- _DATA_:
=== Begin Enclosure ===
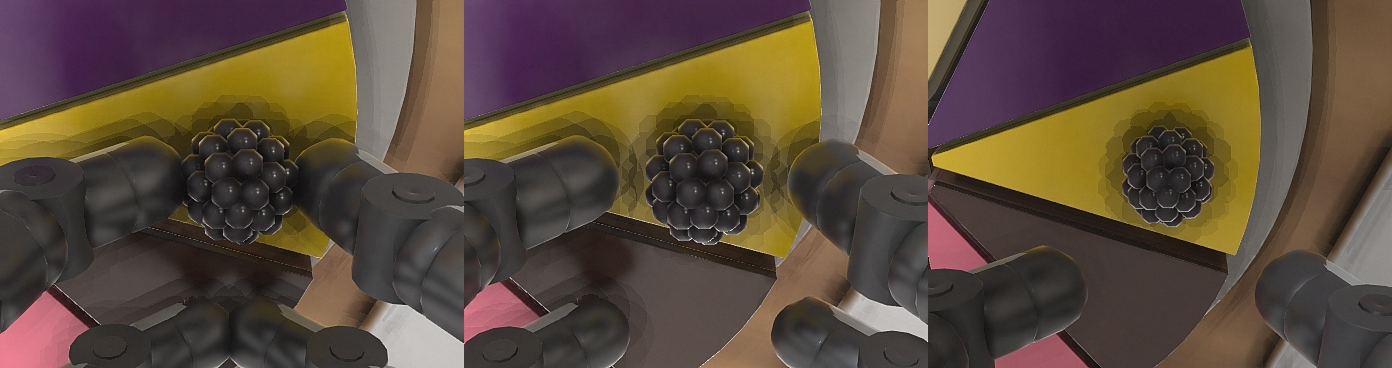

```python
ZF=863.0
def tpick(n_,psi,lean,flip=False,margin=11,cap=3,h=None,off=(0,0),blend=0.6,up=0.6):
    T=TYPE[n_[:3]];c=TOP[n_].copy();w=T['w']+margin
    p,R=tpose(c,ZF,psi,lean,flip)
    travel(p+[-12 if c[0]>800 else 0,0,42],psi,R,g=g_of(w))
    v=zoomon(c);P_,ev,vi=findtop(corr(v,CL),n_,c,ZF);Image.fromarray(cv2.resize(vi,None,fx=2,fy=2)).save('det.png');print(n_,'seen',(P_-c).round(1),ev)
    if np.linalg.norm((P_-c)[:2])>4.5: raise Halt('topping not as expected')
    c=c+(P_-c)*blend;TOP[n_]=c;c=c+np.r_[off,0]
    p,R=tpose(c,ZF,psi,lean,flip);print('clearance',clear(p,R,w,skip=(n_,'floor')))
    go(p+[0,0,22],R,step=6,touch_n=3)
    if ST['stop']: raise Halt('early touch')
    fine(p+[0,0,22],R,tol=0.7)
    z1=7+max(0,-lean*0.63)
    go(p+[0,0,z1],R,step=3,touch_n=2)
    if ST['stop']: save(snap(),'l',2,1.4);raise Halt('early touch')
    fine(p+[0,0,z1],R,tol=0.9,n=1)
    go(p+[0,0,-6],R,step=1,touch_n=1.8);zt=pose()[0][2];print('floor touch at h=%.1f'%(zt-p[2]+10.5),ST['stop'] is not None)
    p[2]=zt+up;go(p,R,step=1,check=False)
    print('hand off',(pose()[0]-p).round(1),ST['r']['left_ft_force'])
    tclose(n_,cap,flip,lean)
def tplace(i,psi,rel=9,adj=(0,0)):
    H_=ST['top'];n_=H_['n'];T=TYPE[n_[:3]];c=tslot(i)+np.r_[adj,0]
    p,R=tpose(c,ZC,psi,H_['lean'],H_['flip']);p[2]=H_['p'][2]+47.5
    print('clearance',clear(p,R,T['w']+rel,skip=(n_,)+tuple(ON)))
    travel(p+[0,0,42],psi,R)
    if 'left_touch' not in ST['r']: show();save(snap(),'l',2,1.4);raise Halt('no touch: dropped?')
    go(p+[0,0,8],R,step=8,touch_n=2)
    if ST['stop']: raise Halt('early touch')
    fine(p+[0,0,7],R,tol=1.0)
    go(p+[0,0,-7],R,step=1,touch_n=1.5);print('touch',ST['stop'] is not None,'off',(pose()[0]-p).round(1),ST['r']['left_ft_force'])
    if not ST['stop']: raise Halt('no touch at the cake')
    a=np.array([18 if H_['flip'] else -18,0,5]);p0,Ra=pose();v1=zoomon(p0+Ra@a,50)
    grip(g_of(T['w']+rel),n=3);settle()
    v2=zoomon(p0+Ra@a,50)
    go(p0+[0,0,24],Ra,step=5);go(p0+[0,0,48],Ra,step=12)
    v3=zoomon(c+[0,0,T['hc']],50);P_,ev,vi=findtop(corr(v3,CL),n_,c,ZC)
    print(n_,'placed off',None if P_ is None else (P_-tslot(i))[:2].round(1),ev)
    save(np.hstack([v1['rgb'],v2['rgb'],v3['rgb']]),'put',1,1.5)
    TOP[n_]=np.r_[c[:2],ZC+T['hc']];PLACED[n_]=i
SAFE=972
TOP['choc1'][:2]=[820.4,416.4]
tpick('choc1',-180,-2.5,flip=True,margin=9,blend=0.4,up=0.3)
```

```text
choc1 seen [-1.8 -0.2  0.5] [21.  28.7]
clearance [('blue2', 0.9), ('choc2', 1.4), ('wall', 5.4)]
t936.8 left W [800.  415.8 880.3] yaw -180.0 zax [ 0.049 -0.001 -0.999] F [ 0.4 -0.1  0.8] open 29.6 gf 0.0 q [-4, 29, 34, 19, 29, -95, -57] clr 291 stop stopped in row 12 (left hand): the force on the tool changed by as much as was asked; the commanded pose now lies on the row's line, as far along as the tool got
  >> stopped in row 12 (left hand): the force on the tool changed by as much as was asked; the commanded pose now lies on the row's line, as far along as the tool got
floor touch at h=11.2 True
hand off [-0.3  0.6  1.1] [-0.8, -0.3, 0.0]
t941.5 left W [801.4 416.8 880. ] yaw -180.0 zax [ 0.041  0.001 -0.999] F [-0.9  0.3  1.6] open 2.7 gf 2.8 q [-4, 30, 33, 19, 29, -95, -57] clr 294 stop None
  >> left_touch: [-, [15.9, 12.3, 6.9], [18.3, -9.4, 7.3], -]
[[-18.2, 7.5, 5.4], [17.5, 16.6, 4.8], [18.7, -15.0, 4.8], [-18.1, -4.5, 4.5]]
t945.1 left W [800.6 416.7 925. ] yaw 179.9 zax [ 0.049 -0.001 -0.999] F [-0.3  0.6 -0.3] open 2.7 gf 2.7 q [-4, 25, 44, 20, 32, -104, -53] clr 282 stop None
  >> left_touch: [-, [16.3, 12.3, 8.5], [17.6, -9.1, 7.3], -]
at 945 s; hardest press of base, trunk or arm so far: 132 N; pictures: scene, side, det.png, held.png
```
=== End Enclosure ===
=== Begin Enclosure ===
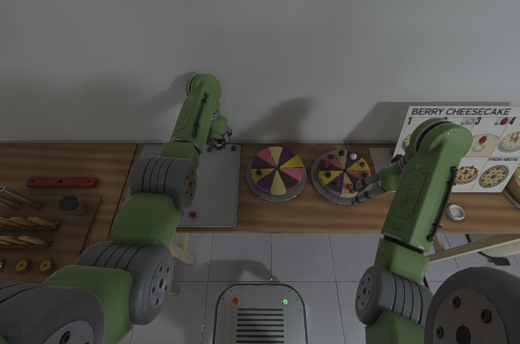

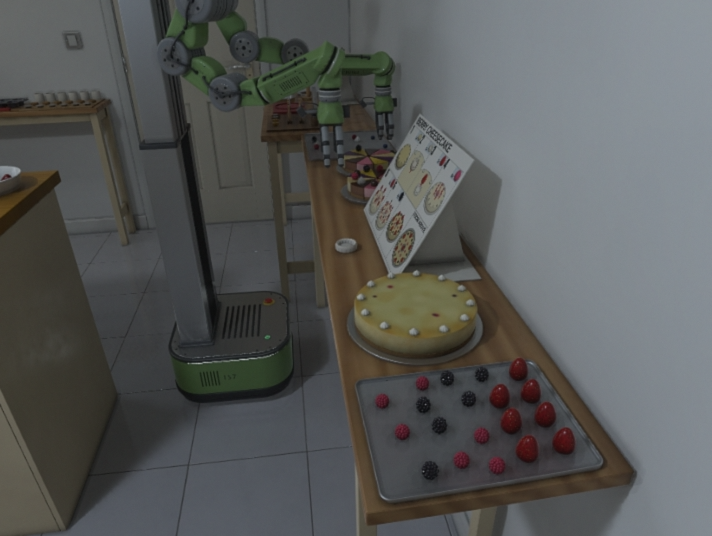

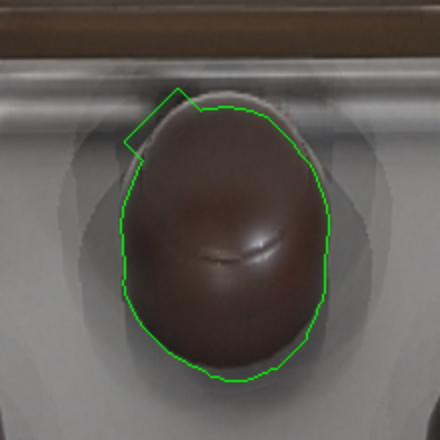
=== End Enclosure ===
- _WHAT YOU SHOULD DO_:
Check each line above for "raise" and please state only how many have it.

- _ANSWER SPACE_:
6